Speeding up the convergence of a series
There are several methods to speed up the summation of series. For example Euler summation or the Shanks transformation. Here is a simple method that works quite well. Let $$f(n)=\frac{n^2+2n-1}{n^4+2n^2+1}$$ and $$g(n)=\tfrac{1}{2}f(2n-1)-f(2n)+\tfrac{1}{2}f(2n+1).$$ Then $$f(1)-f(2)+f(3)-\ldots = \tfrac{1}{2}f(1) +g(1)+g(2)+g(3)+\ldots$$ but the right hand side converges much faster than the left hand side. This is a generic method. For example if you take $$f(n)=\frac{1}{n}$$ then $$g(n)=\frac{1}{(2n-1)\cdot 2n \cdot (2n+1)}$$ and $$\log(2)=1-\frac{1}{2}+\frac{1}{3}-\ldots =\frac{1}{2}+\frac{1}{1\cdot 2\cdot 3} + \frac{1}{3\cdot 4 \cdot 5}+\ldots$$
Here is the first step toward making the series evaluate quicker. You may need just as many terms but it will be faster. Break the series up through partial fractions.

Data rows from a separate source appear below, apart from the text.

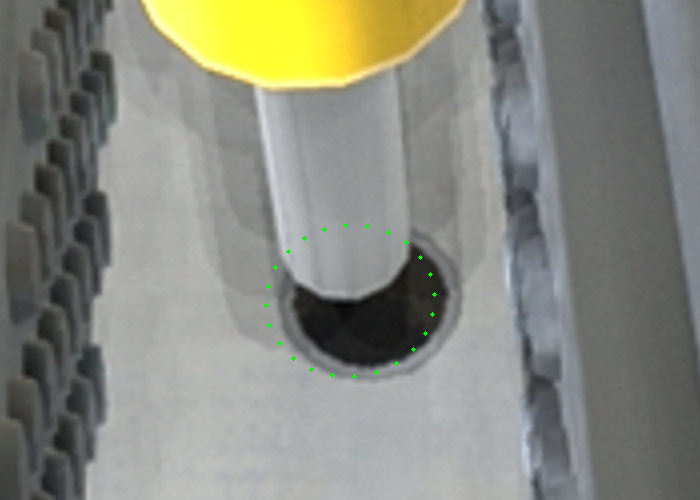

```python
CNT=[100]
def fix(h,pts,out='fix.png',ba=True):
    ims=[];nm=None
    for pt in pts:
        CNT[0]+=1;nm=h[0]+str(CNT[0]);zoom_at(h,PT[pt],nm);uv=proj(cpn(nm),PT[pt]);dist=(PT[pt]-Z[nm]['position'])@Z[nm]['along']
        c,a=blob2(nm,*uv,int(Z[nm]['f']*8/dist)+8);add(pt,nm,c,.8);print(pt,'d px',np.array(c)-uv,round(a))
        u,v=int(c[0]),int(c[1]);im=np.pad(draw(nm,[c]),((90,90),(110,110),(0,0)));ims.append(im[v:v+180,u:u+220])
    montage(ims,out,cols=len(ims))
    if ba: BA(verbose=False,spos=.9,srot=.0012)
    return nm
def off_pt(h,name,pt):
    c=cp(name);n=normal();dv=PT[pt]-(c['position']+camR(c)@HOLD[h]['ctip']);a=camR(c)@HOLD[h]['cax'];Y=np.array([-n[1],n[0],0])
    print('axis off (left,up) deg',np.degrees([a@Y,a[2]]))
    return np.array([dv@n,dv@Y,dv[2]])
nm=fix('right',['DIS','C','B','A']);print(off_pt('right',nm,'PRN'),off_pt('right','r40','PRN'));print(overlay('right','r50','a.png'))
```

$$\dfrac {-x^{2}-2x+1} {x^{4}+2x^{2}+1} = -\frac{2 (x-1)}{\left(x^2+1\right)^2}-\frac{1}{x^2+1}$$
I will focus on the second term in the sum.

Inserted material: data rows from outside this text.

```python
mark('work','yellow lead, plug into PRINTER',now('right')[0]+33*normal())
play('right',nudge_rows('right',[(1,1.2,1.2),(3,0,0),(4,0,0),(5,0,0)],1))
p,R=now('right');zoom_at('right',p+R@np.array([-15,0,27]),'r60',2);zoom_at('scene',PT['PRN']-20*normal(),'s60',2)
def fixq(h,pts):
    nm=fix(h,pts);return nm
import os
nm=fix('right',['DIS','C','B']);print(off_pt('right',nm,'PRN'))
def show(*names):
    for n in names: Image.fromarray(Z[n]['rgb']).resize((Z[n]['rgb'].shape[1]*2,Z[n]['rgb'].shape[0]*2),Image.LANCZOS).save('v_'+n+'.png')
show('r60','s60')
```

$$\sum_{x=0}^\infty \frac{(-1)^x}{x^2+1} = \sum_{n=0}^\infty \frac{1}{4n^2+1} - \sum_{k=0}^\infty \frac{1}{(2k+1)^2+1}$$
Each of the two sums can be evaluated by contour methods. This approach can be found in my post here. In short, for a sufficient rational function $f(z)$,
$$\lim_{N\to\infty} \sum_{k = -N}^{k = N} f(k)$$
is equal to the negative of the sum of the residues of $\pi f(z) \cot(\pi z)$ at the poles of $f(z)$. We can use this because we are summing an even function. This yields
$$\sum_{n=0}^\infty \frac{1}{4n^2+1} = \frac{1}{4} \left(2+\pi \coth \left(\frac{\pi }{2}\right)\right)$$
$$\sum_{k=0}^\infty \frac{1}{(2k+1)^2+1} = \frac{1}{4} \pi \tanh \left(\frac{\pi }{2}\right)$$
Subtract these (and simplify) to find
$$\sum_{x=1}^\infty \frac{(-1)^x}{x^2+1} = \frac{1}{2} (\pi \operatorname{csch}(\pi )-1)$$
Now we can conclude our first step by writing...
$$\sum _{x=1}^{\infty }\left( -1\right) ^{x}\dfrac {-x^{2}-2x+1} {x^{4}+2x^{2}+1} = -\frac{1}{2} (\pi \operatorname{csch}(\pi )-1) - \sum_{x=1}^\infty(-1)^x\frac{2 (x-1)}{\left(x^2+1\right)^2}$$
It may be tempting to try the same approach for the remaining series but we are not summing an even function so it will not be as easy.